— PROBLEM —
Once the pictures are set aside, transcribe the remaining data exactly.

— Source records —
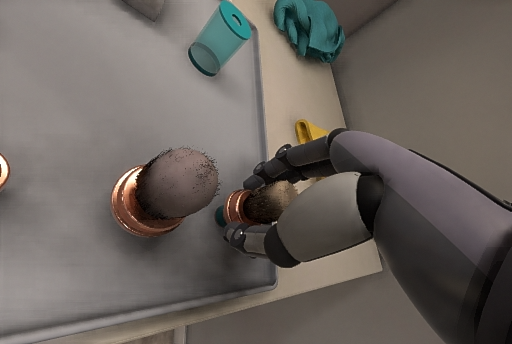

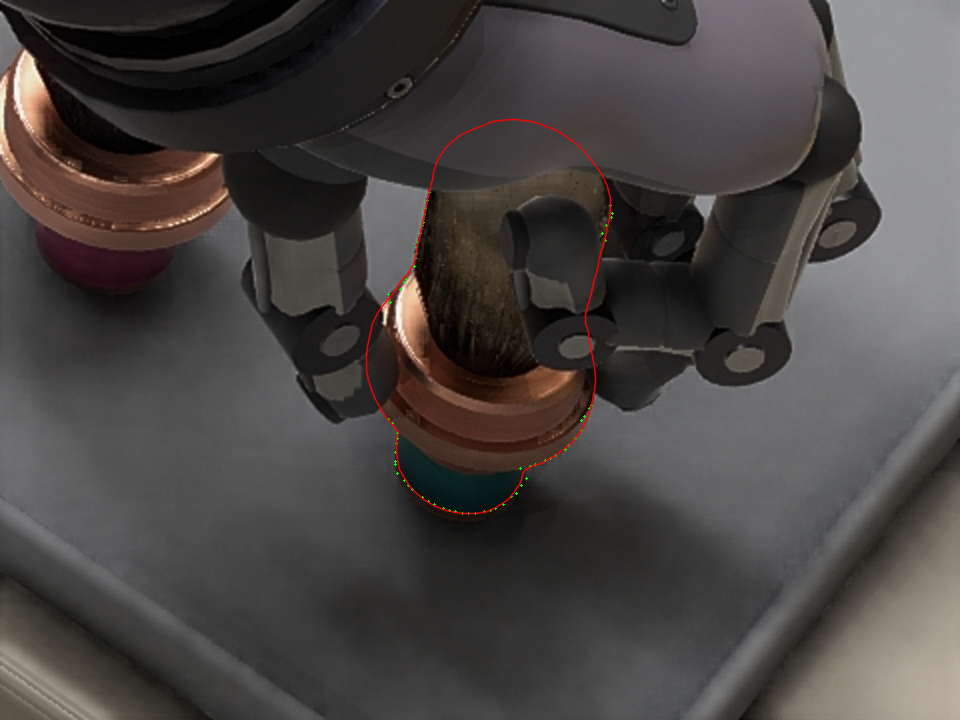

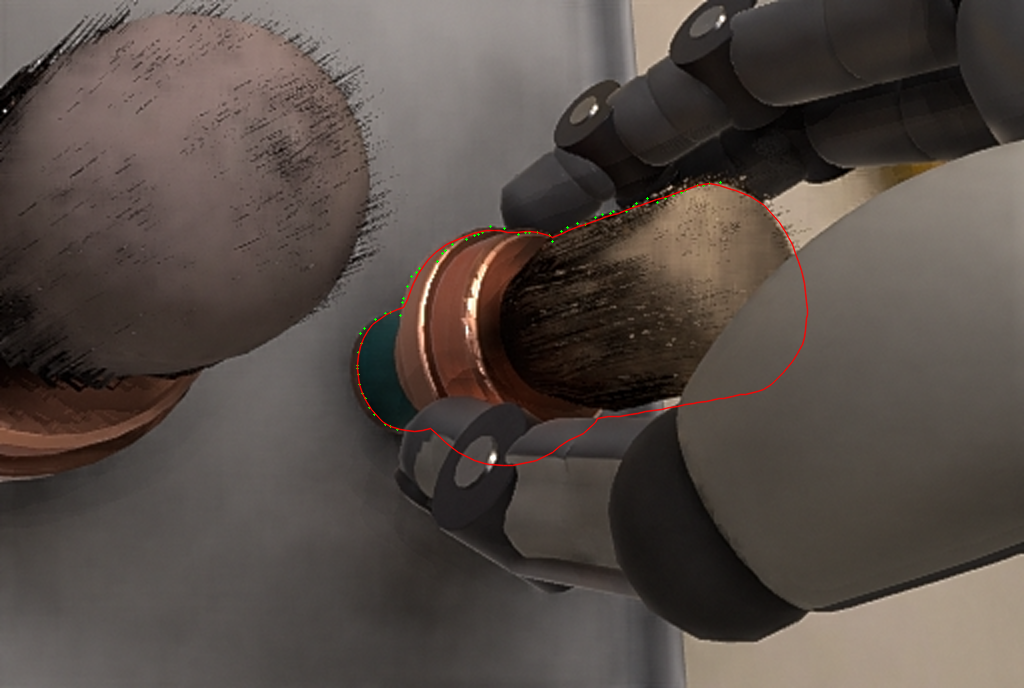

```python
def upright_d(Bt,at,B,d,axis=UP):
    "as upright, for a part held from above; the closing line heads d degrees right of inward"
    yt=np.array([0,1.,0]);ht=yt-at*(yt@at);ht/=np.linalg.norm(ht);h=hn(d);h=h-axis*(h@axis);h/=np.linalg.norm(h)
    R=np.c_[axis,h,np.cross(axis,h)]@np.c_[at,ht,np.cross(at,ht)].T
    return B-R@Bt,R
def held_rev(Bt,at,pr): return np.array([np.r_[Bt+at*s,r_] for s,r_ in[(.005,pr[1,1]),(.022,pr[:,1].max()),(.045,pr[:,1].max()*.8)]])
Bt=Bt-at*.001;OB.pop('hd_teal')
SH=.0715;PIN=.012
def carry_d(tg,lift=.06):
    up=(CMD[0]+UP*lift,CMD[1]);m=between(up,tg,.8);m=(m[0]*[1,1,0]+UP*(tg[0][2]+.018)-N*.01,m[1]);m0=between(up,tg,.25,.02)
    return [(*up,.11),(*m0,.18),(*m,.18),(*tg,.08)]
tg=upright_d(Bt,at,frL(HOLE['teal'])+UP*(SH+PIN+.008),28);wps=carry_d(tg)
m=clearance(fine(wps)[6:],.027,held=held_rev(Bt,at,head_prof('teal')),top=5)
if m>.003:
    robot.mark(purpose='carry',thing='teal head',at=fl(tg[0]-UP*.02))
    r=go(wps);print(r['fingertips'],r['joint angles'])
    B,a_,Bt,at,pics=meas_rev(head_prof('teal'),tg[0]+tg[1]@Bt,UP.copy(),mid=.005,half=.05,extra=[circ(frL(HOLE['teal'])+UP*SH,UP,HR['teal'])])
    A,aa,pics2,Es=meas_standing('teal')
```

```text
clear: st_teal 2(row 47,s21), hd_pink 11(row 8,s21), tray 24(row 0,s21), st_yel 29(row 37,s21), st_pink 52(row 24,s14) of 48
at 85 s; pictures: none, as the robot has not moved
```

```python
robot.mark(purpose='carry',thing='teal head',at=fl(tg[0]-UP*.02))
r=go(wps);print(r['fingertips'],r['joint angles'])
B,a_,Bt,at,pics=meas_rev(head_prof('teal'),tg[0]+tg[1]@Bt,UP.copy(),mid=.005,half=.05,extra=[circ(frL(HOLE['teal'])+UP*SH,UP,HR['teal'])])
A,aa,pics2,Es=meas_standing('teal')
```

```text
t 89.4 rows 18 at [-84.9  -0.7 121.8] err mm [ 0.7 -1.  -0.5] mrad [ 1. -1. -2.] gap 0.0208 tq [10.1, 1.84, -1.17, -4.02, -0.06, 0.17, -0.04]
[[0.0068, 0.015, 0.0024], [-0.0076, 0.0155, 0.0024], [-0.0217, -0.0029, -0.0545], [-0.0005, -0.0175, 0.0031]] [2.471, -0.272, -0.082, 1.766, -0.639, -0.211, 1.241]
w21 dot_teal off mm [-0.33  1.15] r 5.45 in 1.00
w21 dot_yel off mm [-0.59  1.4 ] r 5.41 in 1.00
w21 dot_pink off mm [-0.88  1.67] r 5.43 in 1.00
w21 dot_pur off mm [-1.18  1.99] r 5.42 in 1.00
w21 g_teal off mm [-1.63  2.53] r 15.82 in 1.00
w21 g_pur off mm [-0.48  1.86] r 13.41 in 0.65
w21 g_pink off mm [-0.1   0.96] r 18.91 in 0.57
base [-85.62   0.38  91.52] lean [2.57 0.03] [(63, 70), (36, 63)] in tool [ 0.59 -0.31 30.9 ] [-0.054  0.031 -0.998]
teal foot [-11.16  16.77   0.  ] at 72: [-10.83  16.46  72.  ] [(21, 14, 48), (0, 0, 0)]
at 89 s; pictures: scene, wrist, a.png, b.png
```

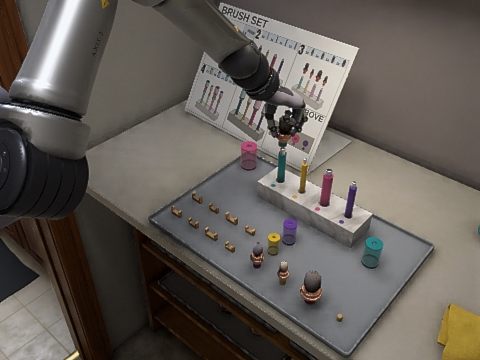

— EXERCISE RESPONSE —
```python
def upright_d(Bt,at,B,d,axis=UP):
    "as upright, for a part held from above; the closing line heads d degrees right of inward"
    yt=np.array([0,1.,0]);ht=yt-at*(yt@at);ht/=np.linalg.norm(ht);h=hn(d);h=h-axis*(h@axis);h/=np.linalg.norm(h)
    R=np.c_[axis,h,np.cross(axis,h)]@np.c_[at,ht,np.cross(at,ht)].T
    return B-R@Bt,R
def held_rev(Bt,at,pr): return np.array([np.r_[Bt+at*s,r_] for s,r_ in[(.005,pr[1,1]),(.022,pr[:,1].max()),(.045,pr[:,1].max()*.8)]])
Bt=Bt-at*.001;OB.pop('hd_teal')
SH=.0715;PIN=.012
def carry_d(tg,lift=.06):
    up=(CMD[0]+UP*lift,CMD[1]);m=between(up,tg,.8);m=(m[0]*[1,1,0]+UP*(tg[0][2]+.018)-N*.01,m[1]);m0=between(up,tg,.25,.02)
    return [(*up,.11),(*m0,.18),(*m,.18),(*tg,.08)]
tg=upright_d(Bt,at,frL(HOLE['teal'])+UP*(SH+PIN+.008),28);wps=carry_d(tg)
m=clearance(fine(wps)[6:],.027,held=held_rev(Bt,at,head_prof('teal')),top=5)
if m>.003:
    robot.mark(purpose='carry',thing='teal head',at=fl(tg[0]-UP*.02))
    r=go(wps);print(r['fingertips'],r['joint angles'])
    B,a_,Bt,at,pics=meas_rev(head_prof('teal'),tg[0]+tg[1]@Bt,UP.copy(),mid=.005,half=.05,extra=[circ(frL(HOLE['teal'])+UP*SH,UP,HR['teal'])])
    A,aa,pics2,Es=meas_standing('teal')
```

```text
clear: st_teal 2(row 47,s21), hd_pink 11(row 8,s21), tray 24(row 0,s21), st_yel 29(row 37,s21), st_pink 52(row 24,s14) of 48
at 85 s; pictures: none, as the robot has not moved
```

```python
robot.mark(purpose='carry',thing='teal head',at=fl(tg[0]-UP*.02))
r=go(wps);print(r['fingertips'],r['joint angles'])
B,a_,Bt,at,pics=meas_rev(head_prof('teal'),tg[0]+tg[1]@Bt,UP.copy(),mid=.005,half=.05,extra=[circ(frL(HOLE['teal'])+UP*SH,UP,HR['teal'])])
A,aa,pics2,Es=meas_standing('teal')
```

```text
t 89.4 rows 18 at [-84.9  -0.7 121.8] err mm [ 0.7 -1.  -0.5] mrad [ 1. -1. -2.] gap 0.0208 tq [10.1, 1.84, -1.17, -4.02, -0.06, 0.17, -0.04]
[[0.0068, 0.015, 0.0024], [-0.0076, 0.0155, 0.0024], [-0.0217, -0.0029, -0.0545], [-0.0005, -0.0175, 0.0031]] [2.471, -0.272, -0.082, 1.766, -0.639, -0.211, 1.241]
w21 dot_teal off mm [-0.33  1.15] r 5.45 in 1.00
w21 dot_yel off mm [-0.59  1.4 ] r 5.41 in 1.00
w21 dot_pink off mm [-0.88  1.67] r 5.43 in 1.00
w21 dot_pur off mm [-1.18  1.99] r 5.42 in 1.00
w21 g_teal off mm [-1.63  2.53] r 15.82 in 1.00
w21 g_pur off mm [-0.48  1.86] r 13.41 in 0.65
w21 g_pink off mm [-0.1   0.96] r 18.91 in 0.57
base [-85.62   0.38  91.52] lean [2.57 0.03] [(63, 70), (36, 63)] in tool [ 0.59 -0.31 30.9 ] [-0.054  0.031 -0.998]
teal foot [-11.16  16.77   0.  ] at 72: [-10.83  16.46  72.  ] [(21, 14, 48), (0, 0, 0)]
at 89 s; pictures: scene, wrist, a.png, b.png
```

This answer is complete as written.